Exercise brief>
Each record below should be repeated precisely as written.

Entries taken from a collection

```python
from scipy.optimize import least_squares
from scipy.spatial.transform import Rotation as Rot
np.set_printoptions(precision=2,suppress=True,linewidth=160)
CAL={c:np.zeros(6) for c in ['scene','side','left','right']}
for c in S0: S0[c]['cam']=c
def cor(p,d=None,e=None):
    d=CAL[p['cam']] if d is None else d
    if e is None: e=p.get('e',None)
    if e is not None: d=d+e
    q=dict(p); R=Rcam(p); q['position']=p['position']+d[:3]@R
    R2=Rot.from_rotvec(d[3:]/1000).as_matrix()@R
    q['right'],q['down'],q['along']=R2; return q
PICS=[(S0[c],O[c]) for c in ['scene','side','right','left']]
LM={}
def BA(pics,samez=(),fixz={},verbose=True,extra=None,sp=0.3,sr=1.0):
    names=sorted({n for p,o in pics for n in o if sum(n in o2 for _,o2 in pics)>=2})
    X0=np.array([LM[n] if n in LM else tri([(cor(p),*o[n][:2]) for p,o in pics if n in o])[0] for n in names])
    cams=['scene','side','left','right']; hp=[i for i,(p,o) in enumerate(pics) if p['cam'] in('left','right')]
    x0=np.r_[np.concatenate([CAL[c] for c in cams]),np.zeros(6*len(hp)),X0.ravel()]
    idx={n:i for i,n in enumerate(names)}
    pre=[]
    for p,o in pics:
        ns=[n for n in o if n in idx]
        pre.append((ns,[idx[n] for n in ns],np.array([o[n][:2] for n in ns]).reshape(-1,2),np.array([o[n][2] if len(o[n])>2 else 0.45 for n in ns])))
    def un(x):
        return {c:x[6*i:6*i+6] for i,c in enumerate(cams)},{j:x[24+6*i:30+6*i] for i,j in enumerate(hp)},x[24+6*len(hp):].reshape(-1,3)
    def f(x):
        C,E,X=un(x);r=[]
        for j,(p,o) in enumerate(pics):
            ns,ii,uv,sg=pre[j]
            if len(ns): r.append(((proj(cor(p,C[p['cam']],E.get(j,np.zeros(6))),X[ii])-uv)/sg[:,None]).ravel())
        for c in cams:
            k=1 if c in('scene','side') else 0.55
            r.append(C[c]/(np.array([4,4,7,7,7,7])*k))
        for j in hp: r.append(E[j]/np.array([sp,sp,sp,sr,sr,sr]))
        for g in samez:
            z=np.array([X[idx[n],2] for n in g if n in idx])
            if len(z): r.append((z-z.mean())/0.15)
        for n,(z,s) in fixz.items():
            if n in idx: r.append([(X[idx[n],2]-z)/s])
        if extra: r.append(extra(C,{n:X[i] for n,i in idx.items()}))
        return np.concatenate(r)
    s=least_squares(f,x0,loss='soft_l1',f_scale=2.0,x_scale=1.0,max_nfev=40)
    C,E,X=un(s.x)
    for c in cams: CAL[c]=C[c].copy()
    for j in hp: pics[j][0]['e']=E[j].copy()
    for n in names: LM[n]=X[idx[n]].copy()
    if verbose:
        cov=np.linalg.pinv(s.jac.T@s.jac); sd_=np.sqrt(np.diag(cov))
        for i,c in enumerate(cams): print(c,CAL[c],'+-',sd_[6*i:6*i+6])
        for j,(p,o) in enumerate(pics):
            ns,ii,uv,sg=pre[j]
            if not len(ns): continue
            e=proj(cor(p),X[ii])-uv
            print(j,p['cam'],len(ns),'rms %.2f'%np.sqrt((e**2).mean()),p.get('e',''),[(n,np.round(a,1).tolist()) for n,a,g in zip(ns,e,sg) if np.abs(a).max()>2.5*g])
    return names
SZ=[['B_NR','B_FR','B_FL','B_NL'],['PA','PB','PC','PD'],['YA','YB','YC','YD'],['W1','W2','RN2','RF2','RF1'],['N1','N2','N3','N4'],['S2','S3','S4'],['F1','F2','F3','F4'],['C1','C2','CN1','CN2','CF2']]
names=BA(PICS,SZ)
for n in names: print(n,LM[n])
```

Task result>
```python
from scipy.optimize import least_squares
from scipy.spatial.transform import Rotation as Rot
np.set_printoptions(precision=2,suppress=True,linewidth=160)
CAL={c:np.zeros(6) for c in ['scene','side','left','right']}
for c in S0: S0[c]['cam']=c
def cor(p,d=None,e=None):
    d=CAL[p['cam']] if d is None else d
    if e is None: e=p.get('e',None)
    if e is not None: d=d+e
    q=dict(p); R=Rcam(p); q['position']=p['position']+d[:3]@R
    R2=Rot.from_rotvec(d[3:]/1000).as_matrix()@R
    q['right'],q['down'],q['along']=R2; return q
PICS=[(S0[c],O[c]) for c in ['scene','side','right','left']]
LM={}
def BA(pics,samez=(),fixz={},verbose=True,extra=None,sp=0.3,sr=1.0):
    names=sorted({n for p,o in pics for n in o if sum(n in o2 for _,o2 in pics)>=2})
    X0=np.array([LM[n] if n in LM else tri([(cor(p),*o[n][:2]) for p,o in pics if n in o])[0] for n in names])
    cams=['scene','side','left','right']; hp=[i for i,(p,o) in enumerate(pics) if p['cam'] in('left','right')]
    x0=np.r_[np.concatenate([CAL[c] for c in cams]),np.zeros(6*len(hp)),X0.ravel()]
    idx={n:i for i,n in enumerate(names)}
    pre=[]
    for p,o in pics:
        ns=[n for n in o if n in idx]
        pre.append((ns,[idx[n] for n in ns],np.array([o[n][:2] for n in ns]).reshape(-1,2),np.array([o[n][2] if len(o[n])>2 else 0.45 for n in ns])))
    def un(x):
        return {c:x[6*i:6*i+6] for i,c in enumerate(cams)},{j:x[24+6*i:30+6*i] for i,j in enumerate(hp)},x[24+6*len(hp):].reshape(-1,3)
    def f(x):
        C,E,X=un(x);r=[]
        for j,(p,o) in enumerate(pics):
            ns,ii,uv,sg=pre[j]
            if len(ns): r.append(((proj(cor(p,C[p['cam']],E.get(j,np.zeros(6))),X[ii])-uv)/sg[:,None]).ravel())
        for c in cams:
            k=1 if c in('scene','side') else 0.55
            r.append(C[c]/(np.array([4,4,7,7,7,7])*k))
        for j in hp: r.append(E[j]/np.array([sp,sp,sp,sr,sr,sr]))
        for g in samez:
            z=np.array([X[idx[n],2] for n in g if n in idx])
            if len(z): r.append((z-z.mean())/0.15)
        for n,(z,s) in fixz.items():
            if n in idx: r.append([(X[idx[n],2]-z)/s])
        if extra: r.append(extra(C,{n:X[i] for n,i in idx.items()}))
        return np.concatenate(r)
    s=least_squares(f,x0,loss='soft_l1',f_scale=2.0,x_scale=1.0,max_nfev=40)
    C,E,X=un(s.x)
    for c in cams: CAL[c]=C[c].copy()
    for j in hp: pics[j][0]['e']=E[j].copy()
    for n in names: LM[n]=X[idx[n]].copy()
    if verbose:
        cov=np.linalg.pinv(s.jac.T@s.jac); sd_=np.sqrt(np.diag(cov))
        for i,c in enumerate(cams): print(c,CAL[c],'+-',sd_[6*i:6*i+6])
        for j,(p,o) in enumerate(pics):
            ns,ii,uv,sg=pre[j]
            if not len(ns): continue
            e=proj(cor(p),X[ii])-uv
            print(j,p['cam'],len(ns),'rms %.2f'%np.sqrt((e**2).mean()),p.get('e',''),[(n,np.round(a,1).tolist()) for n,a,g in zip(ns,e,sg) if np.abs(a).max()>2.5*g])
    return names
SZ=[['B_NR','B_FR','B_FL','B_NL'],['PA','PB','PC','PD'],['YA','YB','YC','YD'],['W1','W2','RN2','RF2','RF1'],['N1','N2','N3','N4'],['S2','S3','S4'],['F1','F2','F3','F4'],['C1','C2','CN1','CN2','CF2']]
names=BA(PICS,SZ)
for n in names: print(n,LM[n])
```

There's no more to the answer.